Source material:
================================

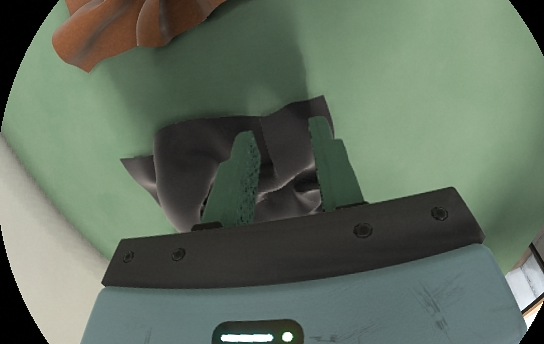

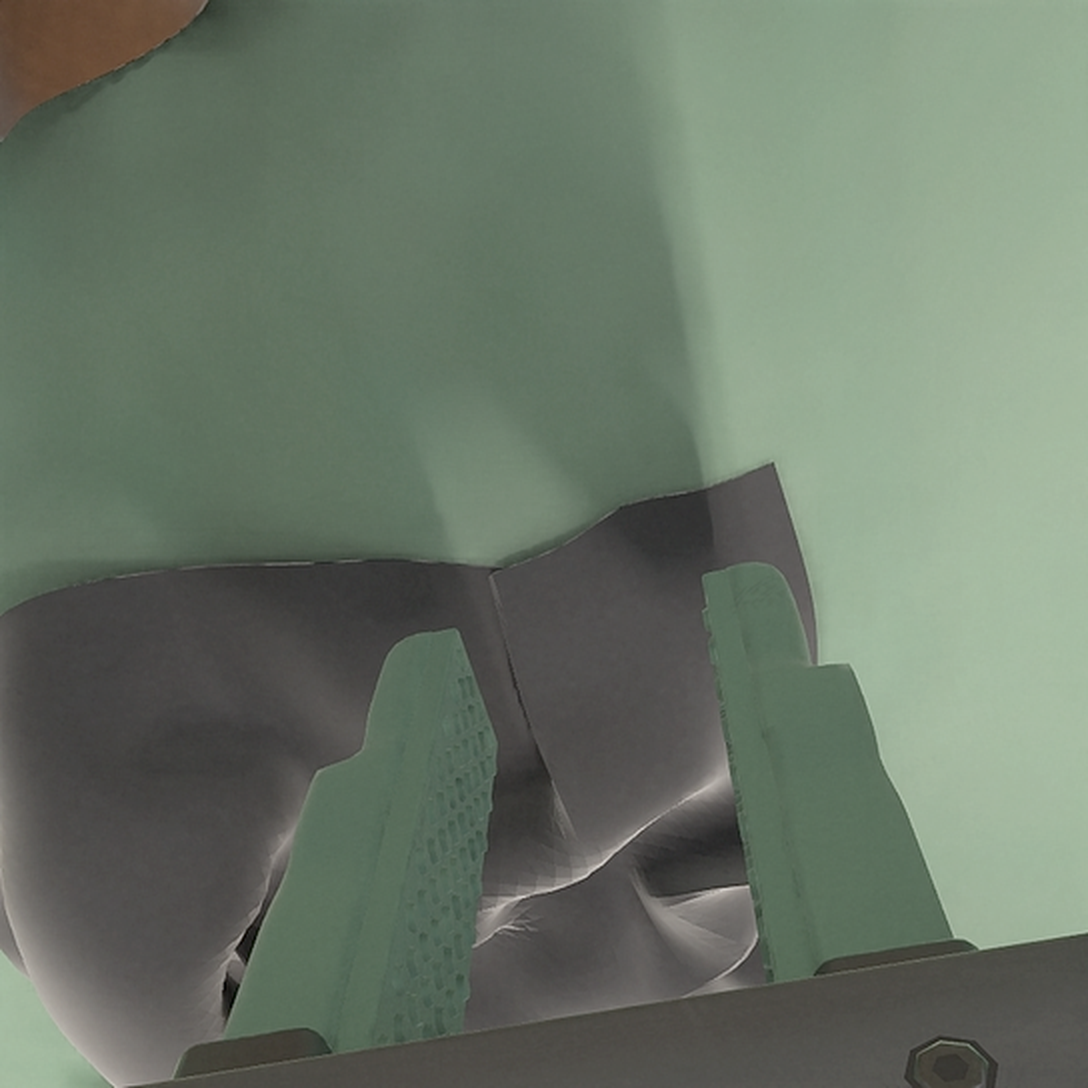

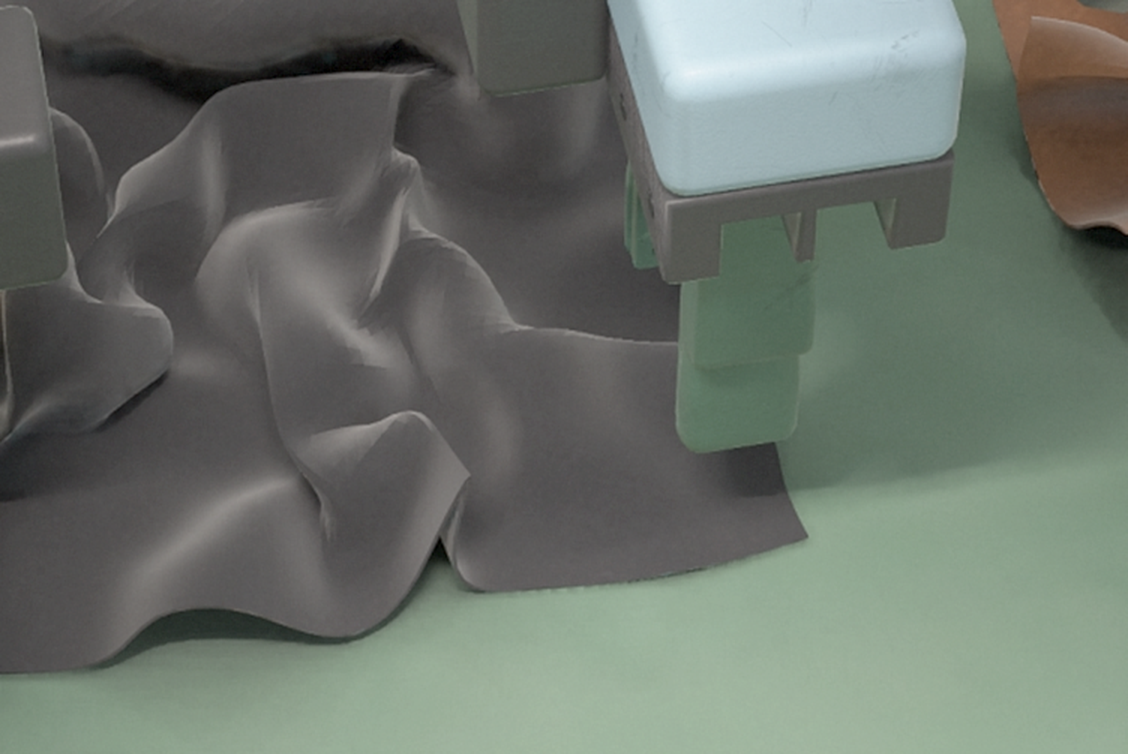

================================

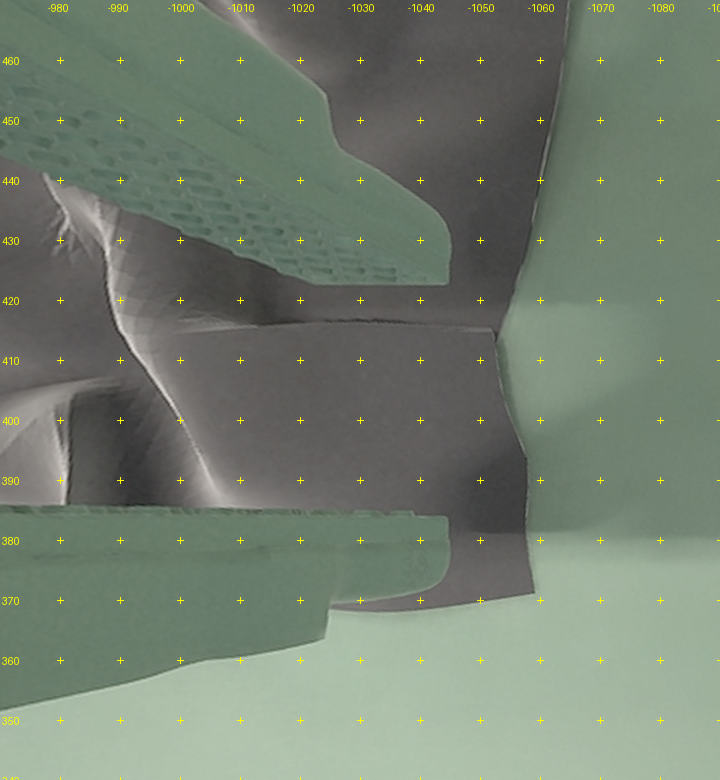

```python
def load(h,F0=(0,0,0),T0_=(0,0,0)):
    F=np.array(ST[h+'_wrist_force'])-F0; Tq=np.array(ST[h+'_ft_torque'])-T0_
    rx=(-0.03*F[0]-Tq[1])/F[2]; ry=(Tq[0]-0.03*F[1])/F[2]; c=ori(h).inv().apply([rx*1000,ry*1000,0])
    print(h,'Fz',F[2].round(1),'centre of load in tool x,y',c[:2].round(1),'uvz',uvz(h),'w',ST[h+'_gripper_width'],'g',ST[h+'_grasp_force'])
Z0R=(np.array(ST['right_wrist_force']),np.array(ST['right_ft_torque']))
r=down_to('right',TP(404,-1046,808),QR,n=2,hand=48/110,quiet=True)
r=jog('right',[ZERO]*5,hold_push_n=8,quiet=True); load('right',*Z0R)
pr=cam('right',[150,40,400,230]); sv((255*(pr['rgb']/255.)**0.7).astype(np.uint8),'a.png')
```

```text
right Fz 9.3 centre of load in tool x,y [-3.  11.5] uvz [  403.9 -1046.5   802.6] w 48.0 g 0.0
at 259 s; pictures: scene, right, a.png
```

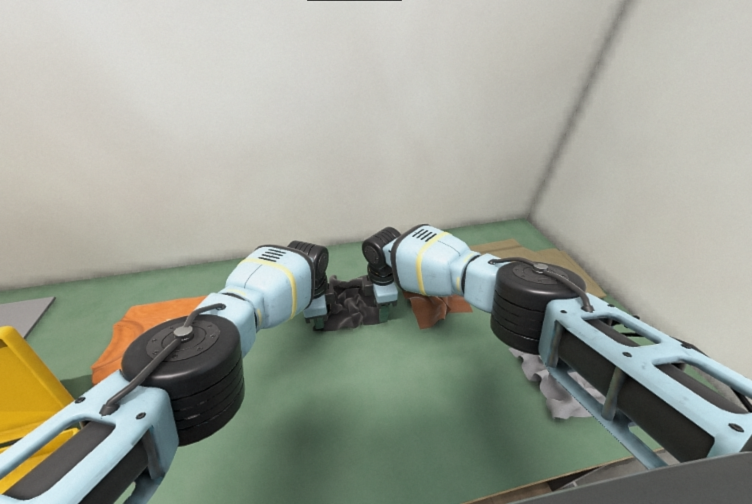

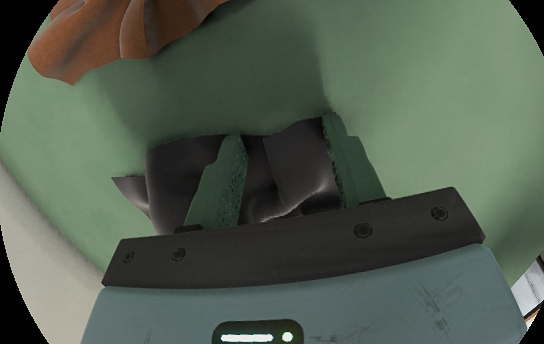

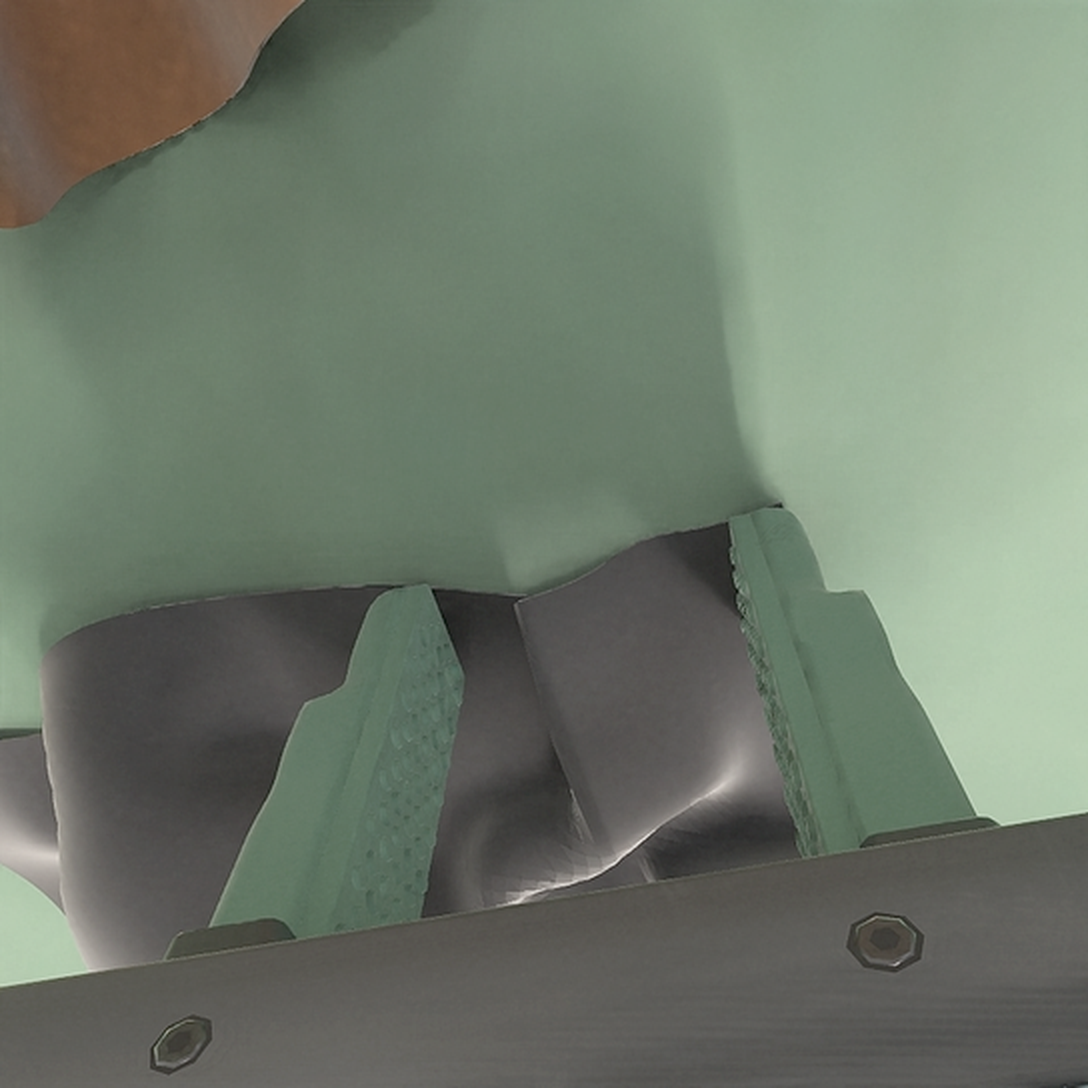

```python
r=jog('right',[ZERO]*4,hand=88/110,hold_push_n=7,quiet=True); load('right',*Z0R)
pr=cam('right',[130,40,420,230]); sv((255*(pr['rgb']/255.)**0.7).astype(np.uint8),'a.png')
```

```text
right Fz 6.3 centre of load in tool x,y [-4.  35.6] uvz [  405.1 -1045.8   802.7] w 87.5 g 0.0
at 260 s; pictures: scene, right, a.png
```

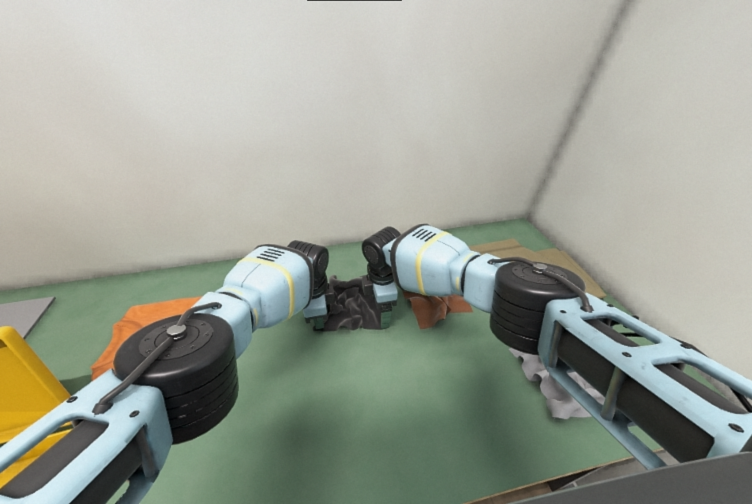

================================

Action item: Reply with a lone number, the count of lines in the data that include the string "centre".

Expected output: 3